Veuillez vous connecter avant de soumettre vos dessins et sentiments.
○ 1608. Perturbation du rythme du sommeil : le cercle vicieux du défilement nocturne sur Internet et ses conséquences physiques et mentales · Suggestions pour la tenue d’un journal
① Notez votre horaire de sommeil pour une journée de travail typique récemment : à quelle heure vous aviez prévu de dormir, à quelle heure vous avez réellement dormi, si vous vous êtes réveillé pendant la nuit et comment vous vous sentiez en vous réveillant le matin.

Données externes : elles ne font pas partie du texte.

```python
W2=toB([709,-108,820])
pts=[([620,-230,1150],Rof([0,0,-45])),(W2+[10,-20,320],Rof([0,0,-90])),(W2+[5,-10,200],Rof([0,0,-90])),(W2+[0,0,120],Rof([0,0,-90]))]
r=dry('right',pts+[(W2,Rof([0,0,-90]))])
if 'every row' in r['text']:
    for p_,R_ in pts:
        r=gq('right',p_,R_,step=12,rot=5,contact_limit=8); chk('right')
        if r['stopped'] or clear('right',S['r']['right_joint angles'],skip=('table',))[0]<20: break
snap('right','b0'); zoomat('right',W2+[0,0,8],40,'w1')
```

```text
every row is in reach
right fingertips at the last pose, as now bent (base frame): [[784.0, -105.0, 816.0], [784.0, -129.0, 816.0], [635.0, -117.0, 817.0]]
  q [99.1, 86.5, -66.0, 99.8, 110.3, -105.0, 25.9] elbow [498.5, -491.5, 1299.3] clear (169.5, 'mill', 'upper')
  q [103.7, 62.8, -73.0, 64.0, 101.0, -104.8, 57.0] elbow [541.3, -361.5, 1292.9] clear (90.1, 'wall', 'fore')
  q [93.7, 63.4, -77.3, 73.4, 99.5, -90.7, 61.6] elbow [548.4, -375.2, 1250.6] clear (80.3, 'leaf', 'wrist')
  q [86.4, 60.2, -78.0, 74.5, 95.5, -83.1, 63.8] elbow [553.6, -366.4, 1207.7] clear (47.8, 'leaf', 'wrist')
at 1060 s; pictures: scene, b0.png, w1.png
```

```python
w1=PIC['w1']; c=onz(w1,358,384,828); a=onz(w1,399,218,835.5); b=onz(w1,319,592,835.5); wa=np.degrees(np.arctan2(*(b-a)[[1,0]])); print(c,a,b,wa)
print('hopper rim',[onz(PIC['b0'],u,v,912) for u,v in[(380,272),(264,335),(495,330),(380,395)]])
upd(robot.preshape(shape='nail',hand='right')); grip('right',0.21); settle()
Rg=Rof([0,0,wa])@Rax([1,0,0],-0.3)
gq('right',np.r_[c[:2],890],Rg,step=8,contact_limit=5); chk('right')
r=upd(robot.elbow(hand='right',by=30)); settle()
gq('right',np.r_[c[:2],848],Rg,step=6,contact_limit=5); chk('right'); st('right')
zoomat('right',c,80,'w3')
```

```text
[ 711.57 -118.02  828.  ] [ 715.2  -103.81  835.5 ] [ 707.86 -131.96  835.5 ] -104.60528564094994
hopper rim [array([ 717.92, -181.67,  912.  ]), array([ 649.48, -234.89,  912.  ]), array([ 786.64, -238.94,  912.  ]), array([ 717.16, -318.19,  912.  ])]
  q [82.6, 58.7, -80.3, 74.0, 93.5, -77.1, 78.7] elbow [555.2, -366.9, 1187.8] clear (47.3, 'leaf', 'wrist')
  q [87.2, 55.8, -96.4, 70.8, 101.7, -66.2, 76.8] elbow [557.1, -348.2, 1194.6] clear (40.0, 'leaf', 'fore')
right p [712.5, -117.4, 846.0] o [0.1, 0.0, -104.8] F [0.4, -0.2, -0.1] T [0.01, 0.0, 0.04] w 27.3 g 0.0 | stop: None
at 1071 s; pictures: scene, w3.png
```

2. Repensez aux 30 dernières minutes avant de vous coucher hier soir. Qu'avez-vous regardé et à quoi pensiez-vous ? À quel moment a-t-il été le plus difficile de lâcher votre téléphone ? Veuillez décrire votre expérience honnêtement.
③ Prévoyez un petit changement que vous pouvez essayer ce soir, comme éteindre votre écran 15 minutes plus tôt, écouter un fichier audio ou faire 3 minutes d'exercices de respiration. Notez les étapes précises que vous êtes prêt(e) à mettre en pratique.
④ Enfin, remerciez-vous d'avoir observé et noté aujourd'hui en une phrase ou deux, comme “ Merci d'avoir commencé à vous soucier du sommeil au lieu de continuer à prétendre que tout va bien. ”
Veuillez vous connecter pour utiliser.
Consulter les réseaux sociaux tard le soir peut sembler être un simple passe-temps, mais cela épuise en réalité votre énergie et votre humeur pour le lendemain. Dans votre démarche pour rétablir un rythme de sommeil régulier, évitez de vous culpabiliser et de vous imposer une perfection immédiate, mais réduisez plutôt progressivement votre temps d'écran, laissant ainsi la nuit se régénérer et vous permettant d'aborder la journée avec énergie.